Manufacturing is still a challenge. Biologics are made in living cells-yeast, bacteria, mammalian cells. Even tiny changes in temperature, pH, or nutrient mix can alter the final product. That’s why biosimilars are harder to make than generics. But companies are getting better. New facilities in the U.S. and Eastern Europe are scaling up production.

The real hurdle now is education. Many doctors still think biosimilars are “inferior.” Patients worry they’re less safe. That’s changing. Real-world data from Europe has shown no difference in safety or effectiveness over 10+ years. The FDA is now funding public awareness campaigns. Medical schools are adding biosimilar training to curricula.

What’s Next?

By 2030, biosimilars could save the U.S. healthcare system over $100 billion, according to the Congressional Budget Office. Europe will save even more. The global market is projected to hit $175 billion by 2034. That’s not a small number. It’s a revolution.

The lesson from Europe? Clear rules, early adoption, and trust in science work. The U.S. is learning it the hard way. But now that the barriers are falling, biosimilars won’t just be a cost-saving tool. They’ll become the standard of care.

Are biosimilars the same as generics?

No. Generics are exact copies of small-molecule drugs made from chemicals. Biosimilars are highly similar versions of complex biologic drugs made from living cells. They’re not identical-no two biologics are-but they have no clinically meaningful differences in safety, purity, or effectiveness. You can’t make a biosimilar the same way you make a generic pill.

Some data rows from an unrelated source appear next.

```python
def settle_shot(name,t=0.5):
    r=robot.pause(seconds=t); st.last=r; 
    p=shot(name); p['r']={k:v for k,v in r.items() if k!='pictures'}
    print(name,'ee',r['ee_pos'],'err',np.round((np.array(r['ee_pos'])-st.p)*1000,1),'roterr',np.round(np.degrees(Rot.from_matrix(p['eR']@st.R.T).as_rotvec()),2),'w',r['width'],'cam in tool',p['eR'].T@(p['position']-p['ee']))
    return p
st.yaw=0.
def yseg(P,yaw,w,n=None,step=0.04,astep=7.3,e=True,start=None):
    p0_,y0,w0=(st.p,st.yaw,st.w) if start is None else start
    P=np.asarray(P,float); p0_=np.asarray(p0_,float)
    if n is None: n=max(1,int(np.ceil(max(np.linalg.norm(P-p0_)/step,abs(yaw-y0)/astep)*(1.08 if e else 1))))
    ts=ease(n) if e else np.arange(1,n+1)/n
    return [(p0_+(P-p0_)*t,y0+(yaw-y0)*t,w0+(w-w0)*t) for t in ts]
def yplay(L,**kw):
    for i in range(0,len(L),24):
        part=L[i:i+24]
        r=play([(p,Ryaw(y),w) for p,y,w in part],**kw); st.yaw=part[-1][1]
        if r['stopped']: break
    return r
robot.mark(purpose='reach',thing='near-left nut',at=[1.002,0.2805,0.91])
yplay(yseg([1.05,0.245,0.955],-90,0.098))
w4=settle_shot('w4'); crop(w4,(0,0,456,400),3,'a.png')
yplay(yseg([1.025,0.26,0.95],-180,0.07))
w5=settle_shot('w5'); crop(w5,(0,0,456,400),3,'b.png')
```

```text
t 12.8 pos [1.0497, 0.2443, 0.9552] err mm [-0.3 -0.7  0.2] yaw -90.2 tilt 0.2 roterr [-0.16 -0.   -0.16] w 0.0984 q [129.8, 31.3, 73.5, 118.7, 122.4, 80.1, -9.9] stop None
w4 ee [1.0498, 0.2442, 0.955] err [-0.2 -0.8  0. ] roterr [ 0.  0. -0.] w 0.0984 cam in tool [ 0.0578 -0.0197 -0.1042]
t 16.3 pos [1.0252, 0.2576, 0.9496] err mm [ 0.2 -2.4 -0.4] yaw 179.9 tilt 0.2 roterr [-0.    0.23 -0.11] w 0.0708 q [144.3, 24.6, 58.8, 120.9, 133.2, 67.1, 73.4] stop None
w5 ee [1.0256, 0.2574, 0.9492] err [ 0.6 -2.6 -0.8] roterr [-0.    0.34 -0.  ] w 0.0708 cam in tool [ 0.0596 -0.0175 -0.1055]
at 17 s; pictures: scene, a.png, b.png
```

Why are biosimilars cheaper than the original biologics?

Because they don’t need to repeat all the expensive early-stage research. The original biologic company spent billions developing the drug and proving it works. Biosimilar makers only need to prove their version is highly similar using analytical tests and targeted clinical studies. That cuts development costs by 70-80%. They also enter markets with existing demand, so they don’t need to spend as much on marketing.

Can a pharmacist switch my biologic to a biosimilar without asking me?

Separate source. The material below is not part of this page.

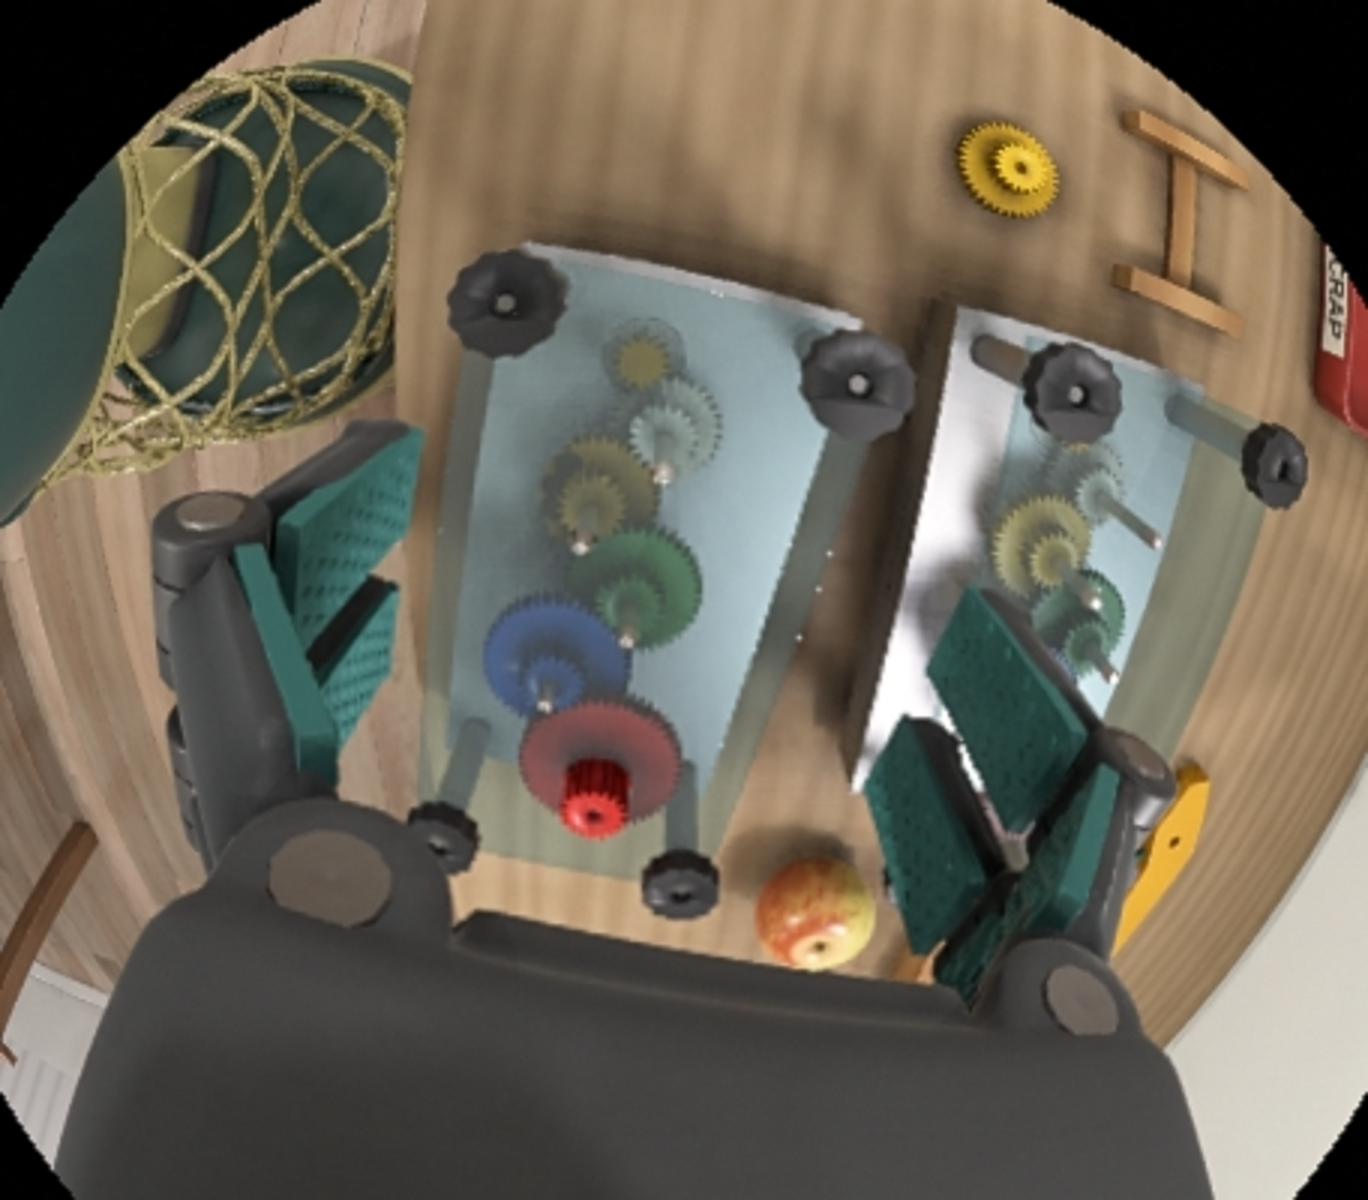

In Europe, yes-in many countries, pharmacists can substitute biosimilars automatically unless the doctor says no. In the U.S., it depends. Only biosimilars with “interchangeable” status can be switched without the prescriber’s permission. As of 2025, only a handful of U.S. biosimilars have that status, but more are expected after the FDA’s 2024 rule change. Always check with your pharmacist or doctor if you’re unsure.

Are biosimilars safe?

Yes. Over 100 biosimilars have been used in Europe for nearly 20 years. Millions of patients have received them. Studies show no increase in side effects, no loss of effectiveness, and no higher risk of immune reactions compared to the original biologic. The FDA and EMA require the same strict standards for safety and quality. If a biosimilar is approved, it’s safe.

Why did the U.S. take so long to adopt biosimilars?

Three main reasons: patent lawsuits delayed launches, the FDA required expensive switching studies for interchangeable status, and the healthcare system is fragmented. Insurers, pharmacies, and doctors didn’t coordinate on adoption. Plus, originator companies spent millions to discourage substitution. All that changed after 2022 with the Inflation Reduction Act and the FDA’s 2024 rule change removing the switching study requirement.

Which region will lead the biosimilar market in the future?

Europe still leads in total market size today, but the U.S. is growing faster. By 2027, North America is projected to surpass Europe in revenue, thanks to the wave of high-value biologics coming off patent. The U.S. has a bigger market to fill-$232 billion in potential savings over the next decade. Europe’s growth will continue, but the U.S. is catching up quickly.